Pass-by-reference means that a function can be passed a variable and change the contents of that variable in the calling function. That does not exist in Java.

So for instance:

void foo() {
    int a;

    a = 42;
    bar(a);
    System.out.println(a); // Will ALWAYS be 42
}

void bar(int b) {
    b = 67;
}

Contrast with C++, which does have pass-by-reference:

// C++ code
void foo() {
    int a;

    a = 42;
    bar(a);
    cout << a; // 67?!
}
void bar(int& a) { // <== Note the &
    a = 67;
}

Java has no equivalent of the & in C++ (or out / ref in C#).
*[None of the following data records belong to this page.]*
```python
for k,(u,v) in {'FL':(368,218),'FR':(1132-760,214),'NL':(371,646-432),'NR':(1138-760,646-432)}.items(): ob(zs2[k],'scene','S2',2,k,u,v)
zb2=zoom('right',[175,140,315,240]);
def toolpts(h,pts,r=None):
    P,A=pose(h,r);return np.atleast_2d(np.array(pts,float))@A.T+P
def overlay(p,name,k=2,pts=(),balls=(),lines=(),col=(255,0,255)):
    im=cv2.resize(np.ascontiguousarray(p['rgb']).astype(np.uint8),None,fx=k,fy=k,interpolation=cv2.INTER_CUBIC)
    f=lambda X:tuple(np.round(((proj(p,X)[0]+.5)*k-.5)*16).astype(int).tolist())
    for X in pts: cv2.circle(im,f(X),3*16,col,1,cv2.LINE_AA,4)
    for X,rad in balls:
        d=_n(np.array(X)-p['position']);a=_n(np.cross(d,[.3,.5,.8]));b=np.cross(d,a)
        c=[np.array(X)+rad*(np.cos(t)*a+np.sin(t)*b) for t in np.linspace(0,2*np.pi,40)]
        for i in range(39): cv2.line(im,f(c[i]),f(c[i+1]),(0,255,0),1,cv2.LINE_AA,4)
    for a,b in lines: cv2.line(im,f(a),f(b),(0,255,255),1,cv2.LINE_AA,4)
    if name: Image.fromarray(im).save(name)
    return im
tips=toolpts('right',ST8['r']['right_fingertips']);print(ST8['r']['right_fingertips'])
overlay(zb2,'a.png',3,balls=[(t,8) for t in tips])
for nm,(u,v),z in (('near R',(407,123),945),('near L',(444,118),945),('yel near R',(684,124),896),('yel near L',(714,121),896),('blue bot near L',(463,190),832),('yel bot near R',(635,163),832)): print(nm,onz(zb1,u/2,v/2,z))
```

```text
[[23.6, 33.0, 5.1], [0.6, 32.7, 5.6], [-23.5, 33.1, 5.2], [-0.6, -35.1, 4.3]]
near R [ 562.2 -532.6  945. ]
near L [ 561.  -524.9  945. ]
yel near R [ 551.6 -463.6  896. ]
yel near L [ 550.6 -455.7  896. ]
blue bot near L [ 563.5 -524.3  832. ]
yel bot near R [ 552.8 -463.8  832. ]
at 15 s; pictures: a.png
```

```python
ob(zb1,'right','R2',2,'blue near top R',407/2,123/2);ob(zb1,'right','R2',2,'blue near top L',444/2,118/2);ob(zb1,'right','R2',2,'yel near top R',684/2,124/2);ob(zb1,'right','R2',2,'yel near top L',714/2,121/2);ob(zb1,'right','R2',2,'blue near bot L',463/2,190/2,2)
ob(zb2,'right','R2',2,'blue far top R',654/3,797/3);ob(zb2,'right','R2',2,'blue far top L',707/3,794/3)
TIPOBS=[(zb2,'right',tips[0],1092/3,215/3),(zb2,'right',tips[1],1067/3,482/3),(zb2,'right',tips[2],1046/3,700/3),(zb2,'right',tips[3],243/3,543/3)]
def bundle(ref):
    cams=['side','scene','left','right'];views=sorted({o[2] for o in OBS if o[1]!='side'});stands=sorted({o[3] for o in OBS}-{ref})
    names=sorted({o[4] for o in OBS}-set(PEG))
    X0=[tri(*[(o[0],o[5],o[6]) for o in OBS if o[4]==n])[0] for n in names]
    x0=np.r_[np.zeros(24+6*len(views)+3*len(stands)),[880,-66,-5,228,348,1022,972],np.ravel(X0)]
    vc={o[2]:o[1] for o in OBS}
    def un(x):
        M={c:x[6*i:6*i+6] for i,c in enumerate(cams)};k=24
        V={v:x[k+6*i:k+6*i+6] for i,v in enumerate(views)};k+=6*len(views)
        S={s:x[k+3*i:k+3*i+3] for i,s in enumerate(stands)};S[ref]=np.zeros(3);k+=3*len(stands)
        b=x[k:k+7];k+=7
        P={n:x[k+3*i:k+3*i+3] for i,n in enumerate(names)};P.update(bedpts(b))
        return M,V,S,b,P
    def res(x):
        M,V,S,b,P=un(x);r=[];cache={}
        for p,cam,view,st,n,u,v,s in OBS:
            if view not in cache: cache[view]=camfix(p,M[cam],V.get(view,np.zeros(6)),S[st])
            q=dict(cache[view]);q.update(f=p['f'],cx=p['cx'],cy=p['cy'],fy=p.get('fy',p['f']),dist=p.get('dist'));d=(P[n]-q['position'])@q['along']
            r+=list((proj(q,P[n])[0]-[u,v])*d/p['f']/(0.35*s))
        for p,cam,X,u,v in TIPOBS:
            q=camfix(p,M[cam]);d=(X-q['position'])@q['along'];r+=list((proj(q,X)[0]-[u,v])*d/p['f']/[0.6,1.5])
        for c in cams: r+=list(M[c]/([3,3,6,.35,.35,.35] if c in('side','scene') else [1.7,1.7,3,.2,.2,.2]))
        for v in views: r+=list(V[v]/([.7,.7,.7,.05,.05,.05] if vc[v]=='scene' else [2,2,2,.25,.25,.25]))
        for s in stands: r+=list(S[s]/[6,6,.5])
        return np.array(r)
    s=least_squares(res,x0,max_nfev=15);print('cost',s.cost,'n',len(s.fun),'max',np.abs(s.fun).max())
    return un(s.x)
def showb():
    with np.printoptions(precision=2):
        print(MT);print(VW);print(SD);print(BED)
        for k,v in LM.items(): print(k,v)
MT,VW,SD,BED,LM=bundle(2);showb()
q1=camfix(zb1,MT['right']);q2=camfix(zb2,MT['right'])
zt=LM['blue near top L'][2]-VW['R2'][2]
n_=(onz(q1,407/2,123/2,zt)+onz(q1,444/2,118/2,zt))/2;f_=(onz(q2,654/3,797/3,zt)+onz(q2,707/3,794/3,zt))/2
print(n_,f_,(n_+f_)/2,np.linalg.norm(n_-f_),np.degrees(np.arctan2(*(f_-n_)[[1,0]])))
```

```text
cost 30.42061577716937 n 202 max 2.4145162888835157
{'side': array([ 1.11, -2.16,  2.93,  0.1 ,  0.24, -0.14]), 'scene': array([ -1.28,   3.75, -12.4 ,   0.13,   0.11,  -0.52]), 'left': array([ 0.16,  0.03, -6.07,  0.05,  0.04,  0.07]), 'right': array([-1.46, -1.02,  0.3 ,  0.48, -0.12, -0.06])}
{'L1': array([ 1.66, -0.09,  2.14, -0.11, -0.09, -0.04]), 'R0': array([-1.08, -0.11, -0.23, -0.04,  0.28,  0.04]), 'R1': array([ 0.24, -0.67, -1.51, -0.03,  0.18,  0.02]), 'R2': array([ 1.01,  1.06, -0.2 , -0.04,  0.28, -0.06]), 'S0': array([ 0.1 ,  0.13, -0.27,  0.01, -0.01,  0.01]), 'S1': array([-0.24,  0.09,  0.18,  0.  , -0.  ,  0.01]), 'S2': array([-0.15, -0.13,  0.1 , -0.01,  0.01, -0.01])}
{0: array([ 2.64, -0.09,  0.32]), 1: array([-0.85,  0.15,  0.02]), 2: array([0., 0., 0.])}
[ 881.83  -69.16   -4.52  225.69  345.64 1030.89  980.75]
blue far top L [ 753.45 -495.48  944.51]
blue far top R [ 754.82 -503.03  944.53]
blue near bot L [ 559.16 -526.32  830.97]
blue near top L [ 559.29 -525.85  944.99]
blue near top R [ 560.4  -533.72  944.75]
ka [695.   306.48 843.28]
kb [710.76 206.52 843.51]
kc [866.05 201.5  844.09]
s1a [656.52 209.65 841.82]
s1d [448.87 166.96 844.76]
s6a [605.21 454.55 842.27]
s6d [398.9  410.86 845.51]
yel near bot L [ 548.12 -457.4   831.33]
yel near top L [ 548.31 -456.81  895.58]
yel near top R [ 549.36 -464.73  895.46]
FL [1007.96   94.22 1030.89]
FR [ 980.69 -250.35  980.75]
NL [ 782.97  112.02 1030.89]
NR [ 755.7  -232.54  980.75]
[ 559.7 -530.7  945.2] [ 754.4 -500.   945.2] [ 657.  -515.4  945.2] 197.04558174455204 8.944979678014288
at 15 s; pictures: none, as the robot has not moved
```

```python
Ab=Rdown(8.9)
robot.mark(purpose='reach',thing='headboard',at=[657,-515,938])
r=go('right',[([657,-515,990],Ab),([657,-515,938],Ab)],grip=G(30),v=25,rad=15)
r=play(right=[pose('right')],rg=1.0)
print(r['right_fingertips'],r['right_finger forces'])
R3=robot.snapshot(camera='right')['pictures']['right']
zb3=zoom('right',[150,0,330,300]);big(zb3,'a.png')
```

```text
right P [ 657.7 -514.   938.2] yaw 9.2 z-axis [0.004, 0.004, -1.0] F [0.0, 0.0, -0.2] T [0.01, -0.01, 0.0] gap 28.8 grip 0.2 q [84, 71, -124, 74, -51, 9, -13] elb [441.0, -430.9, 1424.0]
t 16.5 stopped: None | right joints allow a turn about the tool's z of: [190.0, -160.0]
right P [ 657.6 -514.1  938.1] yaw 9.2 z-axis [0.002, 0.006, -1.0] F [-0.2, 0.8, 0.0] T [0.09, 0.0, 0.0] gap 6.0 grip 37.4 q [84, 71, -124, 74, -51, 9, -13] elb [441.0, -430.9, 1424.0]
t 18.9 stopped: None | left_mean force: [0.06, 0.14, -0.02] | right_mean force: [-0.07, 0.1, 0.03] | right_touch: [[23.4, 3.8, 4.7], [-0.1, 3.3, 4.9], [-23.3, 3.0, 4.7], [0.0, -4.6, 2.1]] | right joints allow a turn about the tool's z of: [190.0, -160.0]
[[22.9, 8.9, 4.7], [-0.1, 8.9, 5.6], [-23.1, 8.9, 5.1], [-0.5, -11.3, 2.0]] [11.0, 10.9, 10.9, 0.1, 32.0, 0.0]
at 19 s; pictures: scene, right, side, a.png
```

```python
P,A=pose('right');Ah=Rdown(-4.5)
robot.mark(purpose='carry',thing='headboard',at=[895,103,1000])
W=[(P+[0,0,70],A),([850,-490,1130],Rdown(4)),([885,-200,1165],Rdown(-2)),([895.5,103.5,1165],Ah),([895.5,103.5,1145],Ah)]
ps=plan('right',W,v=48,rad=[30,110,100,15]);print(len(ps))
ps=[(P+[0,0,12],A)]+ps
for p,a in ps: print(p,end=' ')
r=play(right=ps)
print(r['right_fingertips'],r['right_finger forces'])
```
You're probably thinking of object references, which is a completely separate use of the word "reference" than the "reference" in pass-by-reference. Let's look at an example with objects:

void foo() {
    Object o1, o2;

    o1 = new Object();
    o2 = o1;
    bar(o1);
    System.out.println(o1 == o2); // Will ALWAYS be true
}

void bar(Object o) {
    o = new Object();
}

If Java had pass-by-reference (and we'd used it to pass the object variable to bar), the == in foo would be false. But it isn't, and there is no way to make it so.

The object reference allows you to change the state of the object passed into the function, but you cannot change the variable that contained it in the calling function.

Java is always "Pass By Value". So primitives as well as Object's (reference) both are passed by value.

Edit

Yeah, objects are not passed directly, we always refer them with their reference. So Object's reference is passed by value.